Donde hay temor no hay respeto, pero no en todas partes que hay temor, porque el temor presumiblemente tiene una extensión mayor que la reverencia.
La esperanza y el temor son inseparables y no hay temor sin esperanza, ni esperanza sin temor.
No hay temor en el amor, sino que el perfecto amor echa fuera el temor.
Me gustaría resumir mi temor por el futuro en una palabra: aburrido. Y ese es mi único temor: que todo lo que ha ocurrido, nada emocionante o nuevo o interesante, nunca va a volver a suceder... el futuro es sólo va a ser un gran, conforme suburbio del alma.
Por último, un buen fiscal sabe que su trabajo es hacer cumplir la ley sin temor ni favor. Asimismo, un juez de la Corte Suprema debe interpretar las leyes sin temor ni favor.
Imagínese cómo sería la sociedad malvada si el temor de Dios y el temor de la ley civil fueron ambos completamente eliminado.
La muerte no es el temor más grande que tenemos, nuestro mayor temor es tomar el riesgo de estar vivo: el riesgo de estar vivo y expresar lo que realmente somos.
No amar por temor a sufrir es como no vivir por temor a morir.
El temor inicia toda sabiduría, y quien no tiene temor, no puede saber.
La voz interior me dice que siga combatiendo contra el mundo entero, aunque me encuentre solo. Me dice que no tema a este mundo sino que avance llevando en mí nada más que el temor a Dios.
No hay amor sin temor a ofender o perder lo que se ama.
Los sentimientos de amor y temor de Dios no tienen su origen en Dios, sino en los seres humanos. Son sentimientos de frustración dirigidos por el hombre a un ser imaginario que pretende ser su padre.
El que ya no puede detenerse a maravillarse y permanecer absorto en el temor, es como si estuviera muerto; sus ojos están cerrados.

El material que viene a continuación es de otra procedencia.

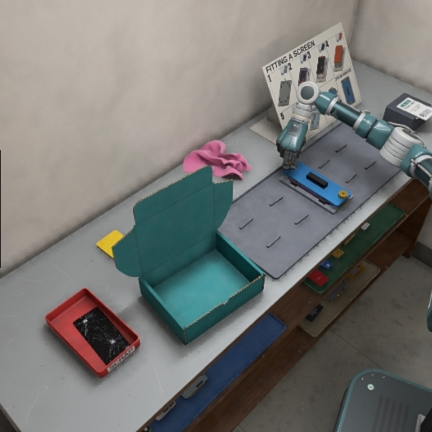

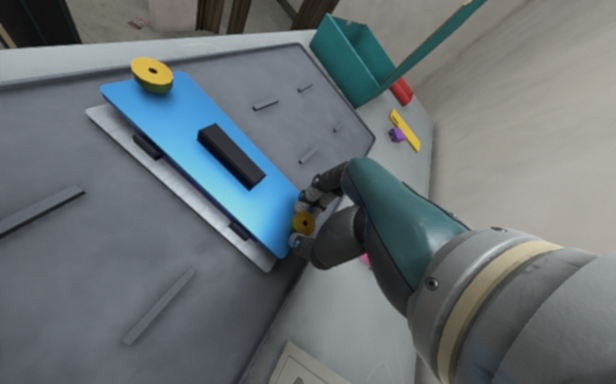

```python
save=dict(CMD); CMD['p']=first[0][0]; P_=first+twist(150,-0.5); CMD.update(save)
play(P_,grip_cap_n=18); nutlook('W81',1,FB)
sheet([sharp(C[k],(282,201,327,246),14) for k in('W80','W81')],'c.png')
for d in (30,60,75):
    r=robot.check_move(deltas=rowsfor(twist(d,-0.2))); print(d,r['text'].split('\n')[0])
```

El amor es un símbolo de eternidad. La noción del tiempo desaparece, destruyendo la memoria de un principio y todo temor de un final.
Nunca me atreví a ser radical cuando era joven por temor a convertirme en conservador cuando fuera mayor.
Las armas desalientan y mantienen al invasor y saqueador en el temor, y mantienen el orden en el mundo, así como la propiedad.
La fuerza y el poder del despotismo consisten enteramente en el temor a la resistencia.
El temor al mal es un principio mucho más poderoso en las acciones humanas que la perspectiva del bien.
Lo que más temes no tiene poder. Tu temor es lo que tiene el poder. Afrontar la verdad os hará verdaderamente libres.
Ni temor ni esperanza hay en un animal moribundo; un hombre espera su fin temiendo y esperando a todos.
El mayor error que puedes cometer en la vida está en el continuo temor a que puedas cometer uno.
El amor es la ausencia total de temor. El amor no hace preguntas. Su estado natural es una de extensión y expansión, no es ni comparación ni medición.
La religión en sí no es más que amor a Dios y al Hombre. El que permanece en amor permanece en Dios, dice el discípulo amado: y para estar seguro de que un hombre puede vivir en ningún lugar mejor. Se trata de que la mayoría de los hombres razonables deberían valorarse por los beneficios, lo que es más duradero. Ahora las lenguas cesarán, y la profecía fallará, y la fe se consumará a la vista, y la esperanza en el disfrute, pero el amor permanece. El amor es, de hecho, el Cielo en la Tierra, y desde el cielo arriba no sería el cielo sin ella: porque donde no hay amor, no hay miedo: pero el amor perfecto echa fuera el temor. Y, sin embargo, es natural que más temamos ofender a lo que más amamos. Lo que nos gusta, lo que nos gusta.
El amor es el emblema de la eternidad; confunde la noción del tiempo; borra toda la memoria de un principio, todo temor a un fin.
Ni temor ni esperanza de asistir a un animal moribundo, un hombre espera a su fin temiendo y esperando todos.
Es curioso cómo, desde tiempos inmemoriales, el hombre ha asociado la idea del mal con la belleza, temiendo a ella con una especie de temor fantasmal, mientras que al mismo tiempo se siente atraído por su fuerza hipnótica.
El poder es de dos tipos. Uno se obtiene por el miedo al castigo y el otro por actos de amor. El poder basado en el amor es mil veces más efectiva y permanente, entonces la derivada del temor al castigo.
Siempre hay una mezcla de temor y excitación antes de intentar canciones ante una nueva audiencia.
Para mí, la ciencia ficción trata sobre el sentido del misterio, la sensación de temor. No 'conmoción y pavor', sólo 'asombro'.
En mi familia, como en la mayoría de las familias indias de clase media que conocí cuando era pequeña, la ciencia y las matemáticas se abordaban con temor.